Paul McFarlane learned many valuable lessons about people during his 21 years as a chaplain for NSW Ambulance, 11 of them as senior chaplain.
Paul, the 248th person I’ve met on my quest to have lunch with 500 strangers, spoke with thousands of paramedics and members of the public during that time, many of whom had experienced profound trauma or great loss. It gave him deep insights into how people function.
For example, Paul discovered the way we respond to tragedy is heavily influenced by the strength of our social network. People who are able to rely on a circle of close family and friends tend to cope better than people who are socially isolated.
Another lesson Paul learned is that no matter how perfect our lives might look on the outside, we all have internal battles we’re fighting.
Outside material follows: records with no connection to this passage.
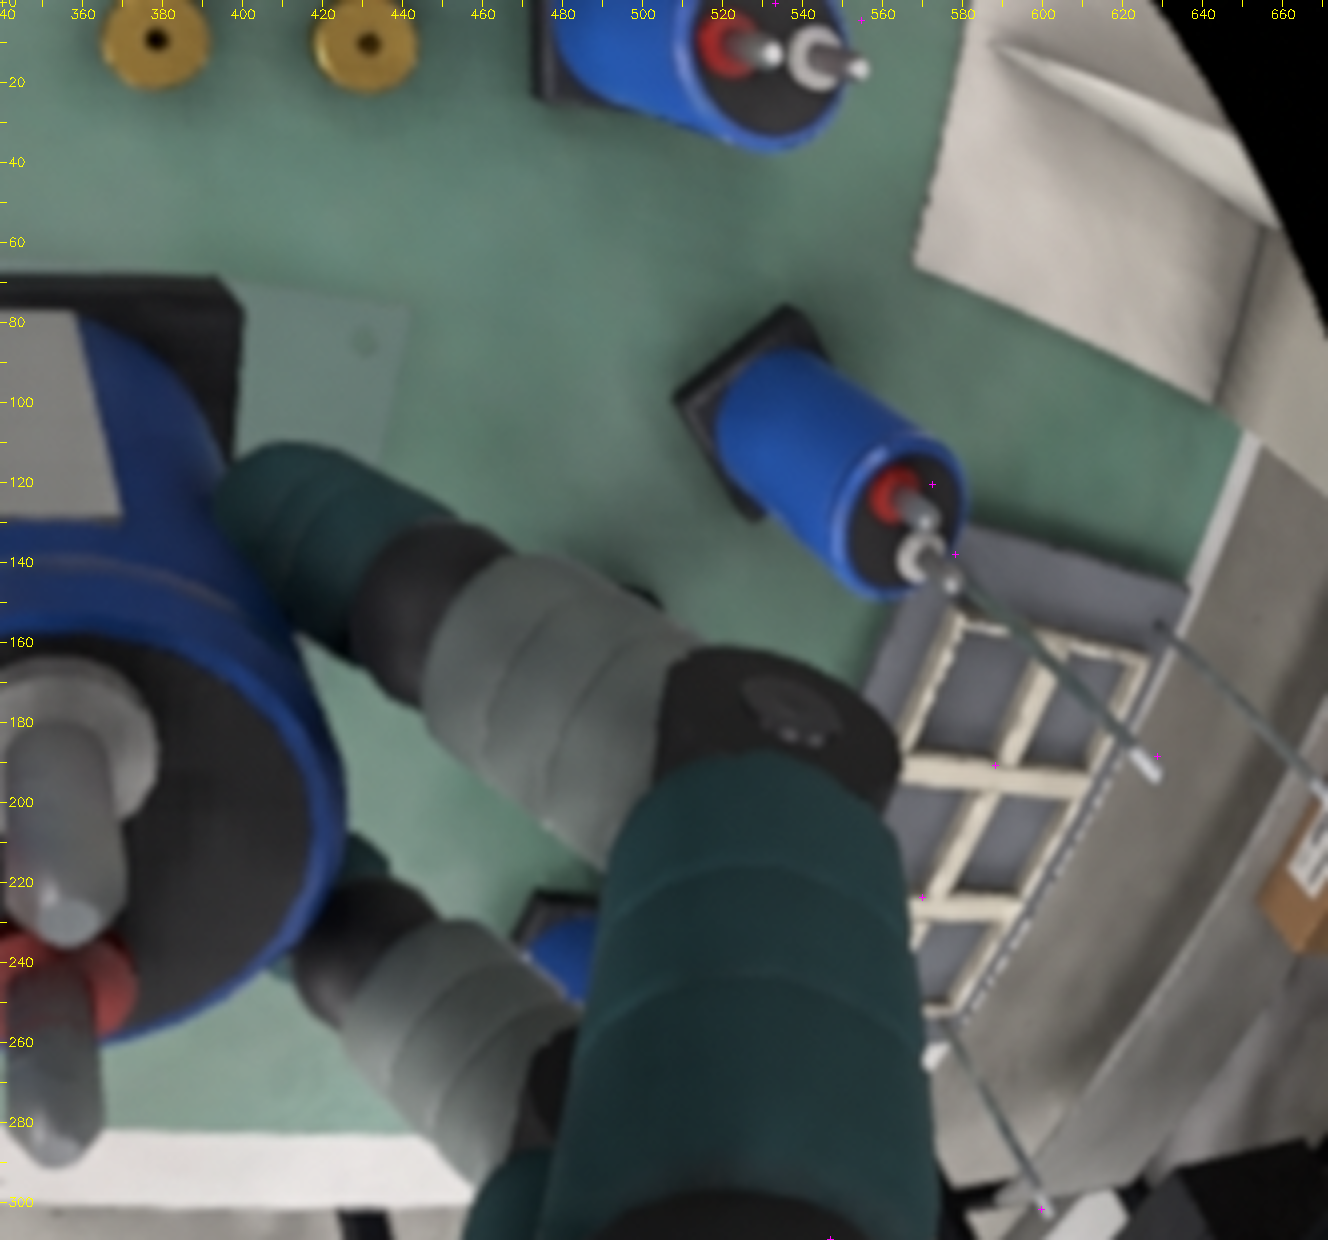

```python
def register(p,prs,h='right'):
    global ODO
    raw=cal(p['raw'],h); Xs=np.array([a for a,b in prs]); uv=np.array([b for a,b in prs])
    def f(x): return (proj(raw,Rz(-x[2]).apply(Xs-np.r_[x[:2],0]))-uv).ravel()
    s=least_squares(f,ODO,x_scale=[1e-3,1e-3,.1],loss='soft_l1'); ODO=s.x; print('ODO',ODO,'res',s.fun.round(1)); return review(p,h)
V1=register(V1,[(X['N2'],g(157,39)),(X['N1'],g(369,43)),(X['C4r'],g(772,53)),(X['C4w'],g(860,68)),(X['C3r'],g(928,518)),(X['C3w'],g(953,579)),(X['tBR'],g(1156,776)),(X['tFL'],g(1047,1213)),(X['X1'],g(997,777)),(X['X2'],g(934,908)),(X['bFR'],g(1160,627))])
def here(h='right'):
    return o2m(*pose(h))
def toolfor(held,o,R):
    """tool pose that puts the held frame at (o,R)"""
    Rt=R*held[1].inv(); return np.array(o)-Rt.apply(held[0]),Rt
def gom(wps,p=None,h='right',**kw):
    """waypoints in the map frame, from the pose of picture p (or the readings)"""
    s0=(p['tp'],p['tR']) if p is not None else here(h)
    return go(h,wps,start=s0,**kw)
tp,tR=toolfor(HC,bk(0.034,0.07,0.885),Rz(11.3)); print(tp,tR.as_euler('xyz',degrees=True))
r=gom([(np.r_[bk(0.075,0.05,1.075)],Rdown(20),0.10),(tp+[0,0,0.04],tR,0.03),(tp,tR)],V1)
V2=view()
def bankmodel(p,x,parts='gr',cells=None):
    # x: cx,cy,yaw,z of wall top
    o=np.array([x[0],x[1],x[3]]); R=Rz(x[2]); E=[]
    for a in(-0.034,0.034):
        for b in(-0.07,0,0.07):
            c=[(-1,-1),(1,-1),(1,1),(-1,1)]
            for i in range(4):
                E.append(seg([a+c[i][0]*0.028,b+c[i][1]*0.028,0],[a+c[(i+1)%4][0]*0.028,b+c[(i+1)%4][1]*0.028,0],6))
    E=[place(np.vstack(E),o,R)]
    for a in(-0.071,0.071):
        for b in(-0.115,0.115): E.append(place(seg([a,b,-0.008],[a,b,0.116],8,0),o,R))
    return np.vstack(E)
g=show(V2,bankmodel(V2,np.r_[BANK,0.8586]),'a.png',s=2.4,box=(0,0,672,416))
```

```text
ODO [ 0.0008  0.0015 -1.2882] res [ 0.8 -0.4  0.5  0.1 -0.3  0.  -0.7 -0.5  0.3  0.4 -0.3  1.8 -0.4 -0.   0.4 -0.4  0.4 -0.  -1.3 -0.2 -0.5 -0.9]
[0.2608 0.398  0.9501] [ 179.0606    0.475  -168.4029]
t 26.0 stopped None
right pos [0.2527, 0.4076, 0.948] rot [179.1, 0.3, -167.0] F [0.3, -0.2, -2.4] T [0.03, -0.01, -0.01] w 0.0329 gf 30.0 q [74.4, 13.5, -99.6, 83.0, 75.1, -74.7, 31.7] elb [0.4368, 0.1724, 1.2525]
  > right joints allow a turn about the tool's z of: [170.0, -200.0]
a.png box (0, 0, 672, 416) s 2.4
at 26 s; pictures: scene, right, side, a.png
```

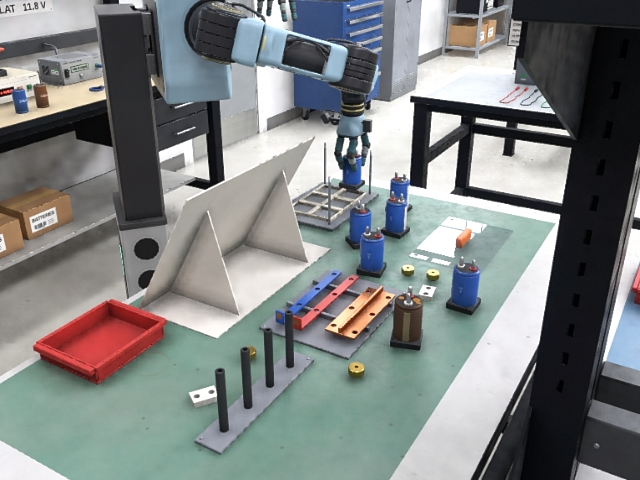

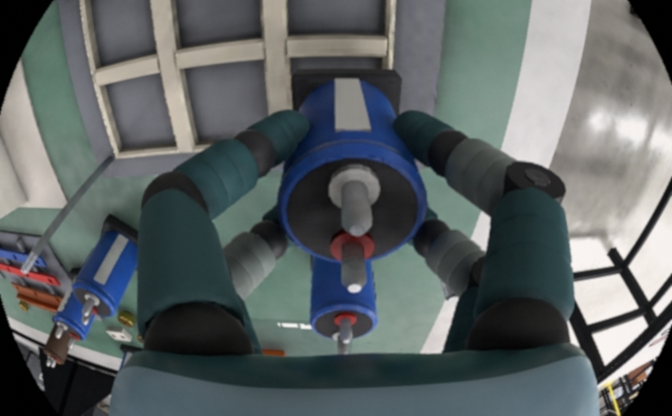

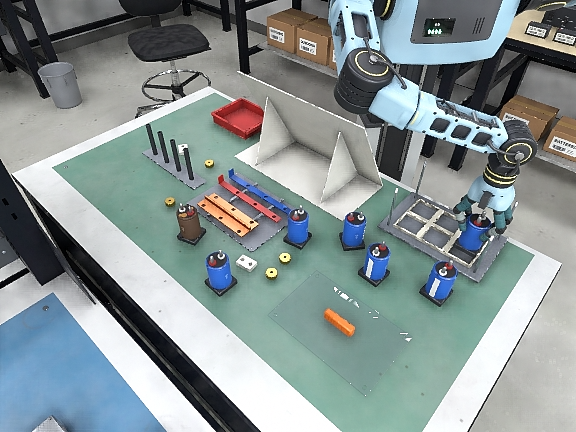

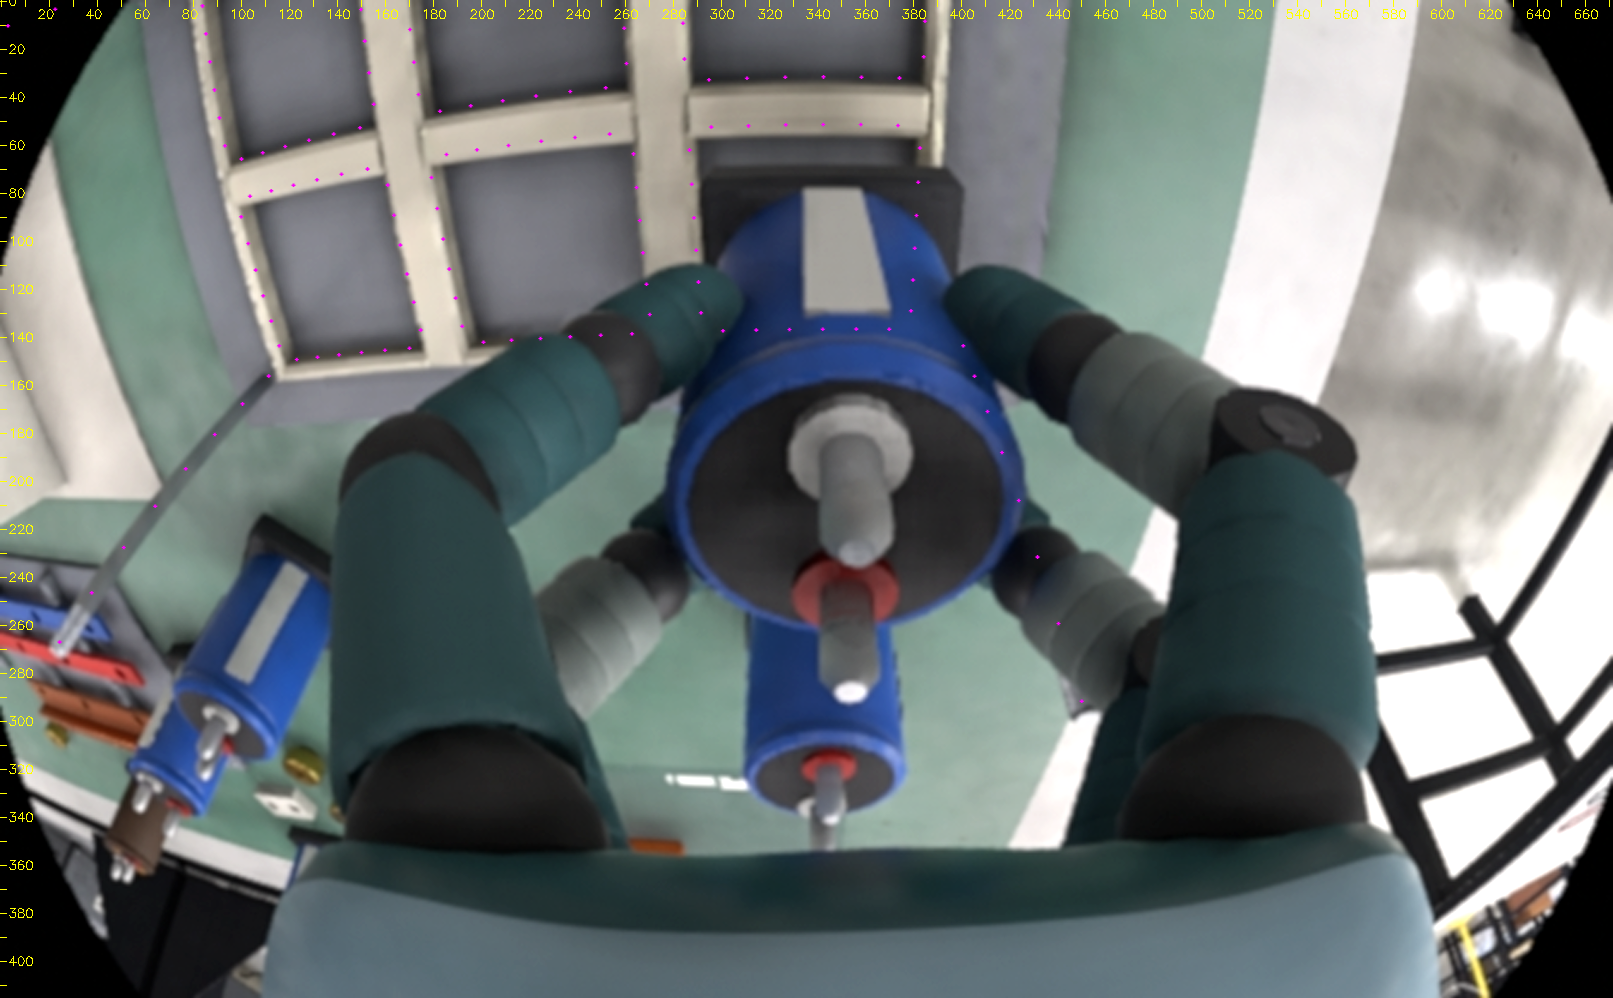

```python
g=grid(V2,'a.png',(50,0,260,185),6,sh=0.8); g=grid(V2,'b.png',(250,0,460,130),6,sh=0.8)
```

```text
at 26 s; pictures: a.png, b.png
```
Paul also learned how important it is for people to have a sense of purpose and to feel as though their lives have some sort of deeper meaning. Otherwise, they can feel lost.
Paul grew up in country New South Wales. He started his career as a nurse, before becoming an Anglican minister. In 2011, he moved to Sydney to take up the position as senior chaplain, a job he held until earlier this month. Next week, Paul is starting a new role he’s really excited about – national onsite services manager and principal chaplain at Converge International, which is one of the largest EAP (employee assistance program) providers in Australia.
I’ve always been fascinated by human behaviour, so it was incredibly interesting to hear about Paul’s experiences as a chaplain and minister, and the lessons he’s learned.
One thing that struck me about Paul was how suited he is to that type of work. He cares deeply about people, he’s genuinely interested in everyone’s unique story and – despite his vast experience – he has the humility to recognise he doesn’t have all the answers.